代表=表の中列(推奨域)/最大=右列(最大出力)。単位は電圧=mV(RMS)、括弧内=mW。試験条件は「0dBFS・1kHz正弦波」。
さくっと要点:4.4mmは32Ω=代表125mW(最大151mW)で入門バランスとして十分な駆動力。3.5mmは32Ω=代表31mW(最大45mW)でIEM中心なら実用十分。600Ωでも4.4mmは最大4.2Vrms(約29mW)まで電圧余裕あり。
※情報源:KEEPHIFIより(公開許諾済)。
| 端子 / 負荷 | 最小 | 代表 | 最大 | 備考 |
|---|---|---|---|---|
| 3.5mm / 32Ω | 900 (25.3) | 1000 (31.25) | 1200 (45) | mV(mW) |
| 3.5mm / 600Ω | 1800 (5.4) | 2000 (6.67) | 2200 (8.07) | mV(mW) |
| 4.4mm / 32Ω | 1800 (101.25) | 2000 (125) | 2200 (151.25) | mV(mW) |
| 4.4mm / 600Ω | 3800 (24.07) | 4000 (26.67) | 4200 (29.4) | mV(mW) |
※上の表はKEEPHIFIより提供の資料に基づき作成。単位の読み替えは P = V^2 / R による換算値(VはRMS)。

DSD再生中を示す赤LED(L字3.5mm接続例)
出力フォーマットは色で判別可能:PCM=緑、DSD=赤。実機でDSD再生を確認。
本機のDAC部はフラット寄りです。「派手さ/ドンシャリ感」と表現される聴こえ方が出る場面もありましたが、主にはSE⇄BALの出力ヘッドルーム差やIEM側の特性、さらに相対音量差が作る聴感の違いによるもので、周波数バランス自体に大きなクセは見当たりませんでした。
消費電力の目安:通常再生で約0.5W(5.0V × 0.10A付近)、小音量で約0.4W。
画面消灯・ローカル再生なら、1時間流しでもスマホの電池はおよそ2〜4%前後の消費で済みそうです(4000〜5000mAh級)
※あくまで筆者環境の概算値です

CT3計測:4.967V / 0.102A / 0.509W / 27.5℃USBテスター(CT3)での実測スナップ。あくまで参考値。
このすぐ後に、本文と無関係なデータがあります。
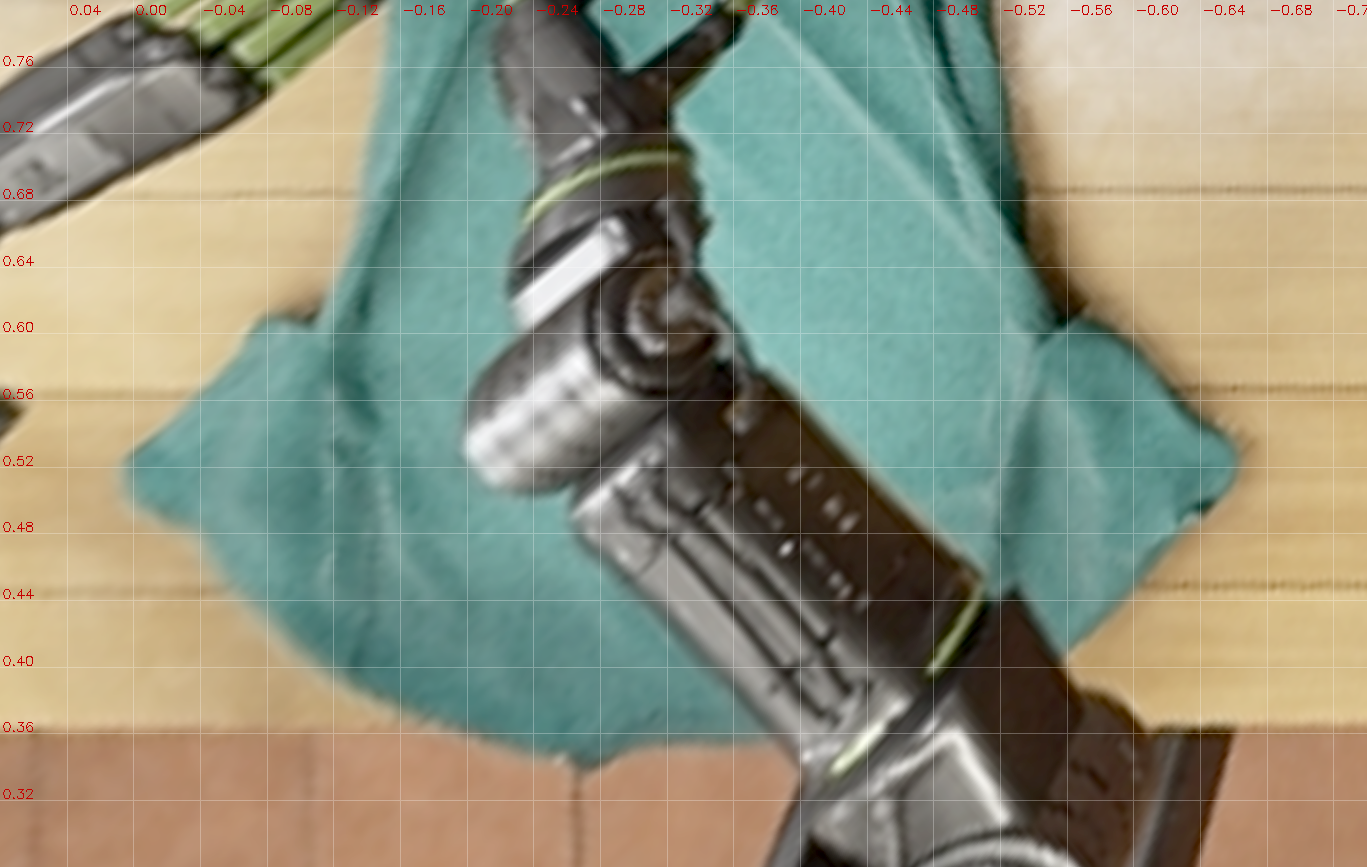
ひとことで:「ドンシャリに聴こえた」印象は、出力の余裕 × IEM特性 × 音量差の見え方が重なったものと捉えています。DACそのものはフラット寄りで、SE=基準器/BAL=余裕と見通しの上乗せという関係に落ち着きました。
※上記は実測ログと聴感メモに基づく所感です。個体差・端末差では結果が変わる可能性があります。
量で床を揺らすより、スピードと芯で前へ走らせる低域。キックは“コッ”と素早く立ち、余韻は短くスッと引く——リズムトラックの「間」が崩れず、テンポの速い曲でもノリが鈍りません。80〜120Hzの骨格がカチッと見え、ベースラインは太い線でトレース可能。サブベースは黒い床を一枚敷くように静かに沈む感じで、厚みを足しても中域を曇らせにくいバランスです。小音量でもキックの芯が萎まず、深夜BGMや作業用でもグルーヴの行方を見失いません。
🗣 一言:“量で押す”より“芯で走る”。テンポを前に運ぶ低音。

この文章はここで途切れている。